Caroline mengerlingkan matanya dengan jengah. "Itu tidak penting," balasnya singkat.

"Tapi bagiku penting." Caroline menaikkan salah satu alisnya, menunggu kalimat Nick selanjutnya. "Sebentar lagi kau akan menjadi istriku, Caroline. Kau harus tau itu. Aku tidak mau jika istriku nanti mencintai orang lain dan-"

"Istri? Maksudmu ... kita akan menikah?" potong Caroline yang langsung disambut dengan anggukan dari Nick.

Caroline tertawa kecil. "Kau bercanda?" tanyanya kemudian.

Nick menggeleng dan menjawab, "Bahkan Ayah kandungmu saja menyetujuinya. Ah, ralat, lebih tepatnya ... dia memang ingin kau menikah denganku."

Caroline menampilkan raut wajah bingung. Ia tidak mengerti dengan ucapan Nick kali ini. Ia bahkan masih belum percaya bahwa Xander adalah Ayah kandungnya.

"Jadi bagaimana? Kau mencintainya?" ulang Nick.

Caroline tersenyum kecil. Dengan berani ia menjawab, "Jika jawabannya iya, kau mau apa?"

Mendengarnya, Nick menyeringai. "Aku akan segera membunuhnya."

Tubuh Caroline seketika menegang. Ia menatap Nick tanpa mengerjap.

"Kau hanya milikku, Caroline. Hanya milikku," ucap Nick penuh dengan penekanan.

Caroline menggeleng lalu bangkit dari duduknya. "Aku tidak akan pernah mencintai, apalagi menikah dengan orang sepertimu!"

Nick ikut merubah posisinya menjadi berdiri. Ia berjalan mendekati Caroline dan meraih salah satu tangannya lalu mencengkramnya dengan erat. "Kau tidak bisa menolaknya. Kau pasti akan menikah denganku. Hanya denganku," desis Nick.

Caroline memberontak untuk melepaskan cengkraman Nick di tangannya namun tidak bisa. Ia menatap Nick dengan tajam. "Aku tidak percaya bahwa kau bisa sejahat ini, Nick," imbuhnya kemudian.

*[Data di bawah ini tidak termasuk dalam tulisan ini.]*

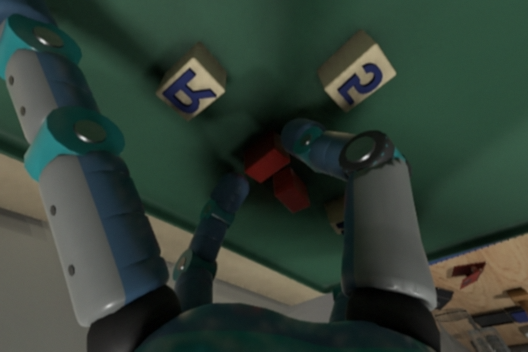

Nick tersenyum bangga. "Selama ini aku hanya bisa diam, Caroline. Tapi kali ini, Aku tidak bisa diam lagi. Aku tidak tahan lagi melihat kau terus berduaan bersama lelaki lain, sementara denganku tidak. Aku sudah lelah memperhatikanmu dari kejauhan secara terus-terusan. Aku sudah lelah karna terus bertahan untuk tidak mendekatimu, sementara lelaki brengsek seperti Brent bisa dengan seenaknya menyentuhmu," jelas Nick, mengutarakan seluruh isi hatinya.

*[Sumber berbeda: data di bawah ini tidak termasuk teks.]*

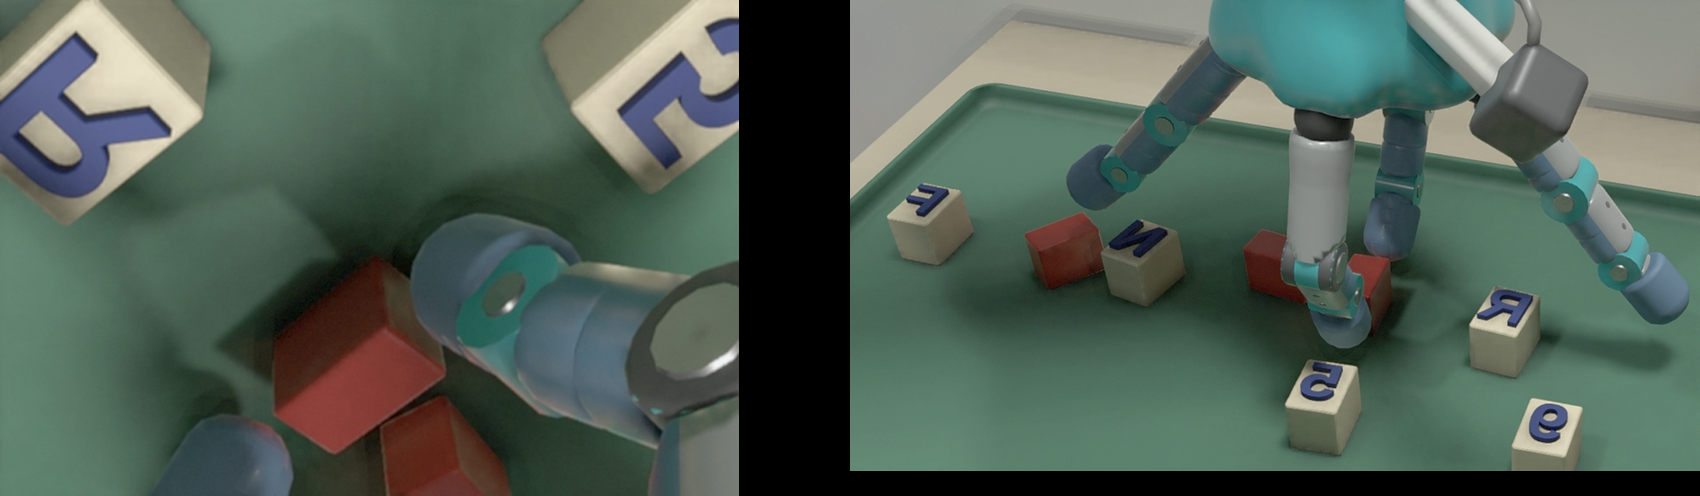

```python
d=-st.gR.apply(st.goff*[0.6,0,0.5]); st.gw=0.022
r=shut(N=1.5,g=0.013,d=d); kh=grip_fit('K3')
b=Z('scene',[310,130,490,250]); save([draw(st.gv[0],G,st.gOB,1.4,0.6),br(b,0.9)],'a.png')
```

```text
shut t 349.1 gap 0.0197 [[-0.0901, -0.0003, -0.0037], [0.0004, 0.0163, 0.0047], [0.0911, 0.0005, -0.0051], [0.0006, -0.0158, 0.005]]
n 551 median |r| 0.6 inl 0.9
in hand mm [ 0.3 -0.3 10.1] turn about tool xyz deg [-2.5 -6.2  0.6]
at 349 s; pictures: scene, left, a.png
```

"Apa karna itu, kau membuatku menjadi menuduh Brent atas semua masalah yang terjadi? Kau membuat semua bukti terarah kepadanya? Agar aku membenci dan menjauhinya?"

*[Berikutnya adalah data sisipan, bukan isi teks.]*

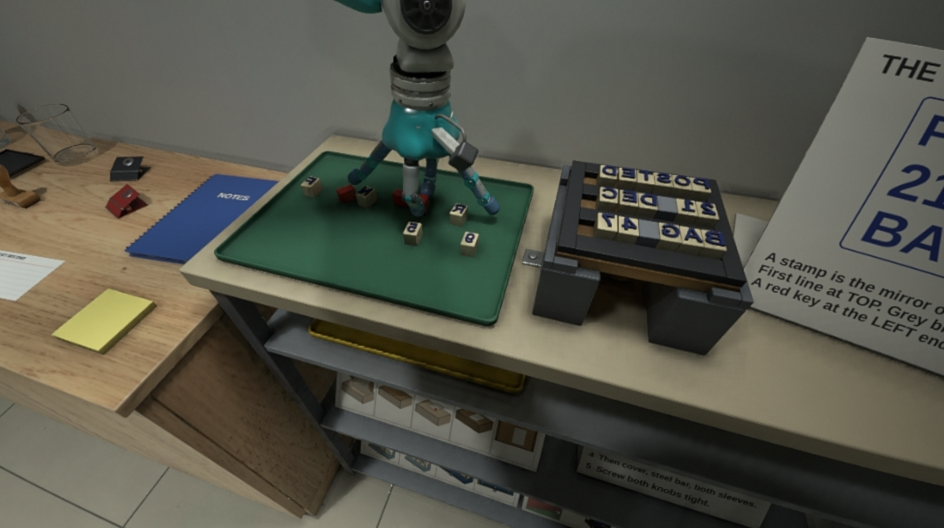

Tanpa ragu, Nick menganggukkan kepalanya. "Sebenarnya, Aku juga yang menabrak Ibunya waktu itu. Dan nampaknya takdir berpihak kepadaku sehingga waktunya bisa sangat tepat," balasnya, kembali menyungging senyum.

"Kau ... kau yang menabrak Ibu Brent sehingga dia di rawat di Rumah sakit?" Caroline menggeram ketika dengan tanpa bersalahnya, Nick mengangguk.

Tanpa berpikir panjang, Caroline mengangkat salah satu tangannya untuk menampar Nick namun tertahan ketika lelaki itu lebih dulu menahan pergerakannya.

"Apa kau mau melihat sesuatu yang lebih menakjubkan?" Nick bertanya seraya tersenyum kecil, membuat Caroline menatapnya dengan penuh curiga.

"Ayo ikut aku."

Tanpa menunggu persetujuan dari Caroline, Nick langsung menariknya untuk keluar dari ruangan tersebut dan membawanya ke ruang bawah tanah. Hal ini membuat Caroline sadar, bahwa rumah ini cukup besar dan luas--bahkan hampir setara dengan rumahnya. Tetapi yang membedakannya adalah, di sini cahaya penerangannya cukup minim ditambah hawanya yang begitu dingin.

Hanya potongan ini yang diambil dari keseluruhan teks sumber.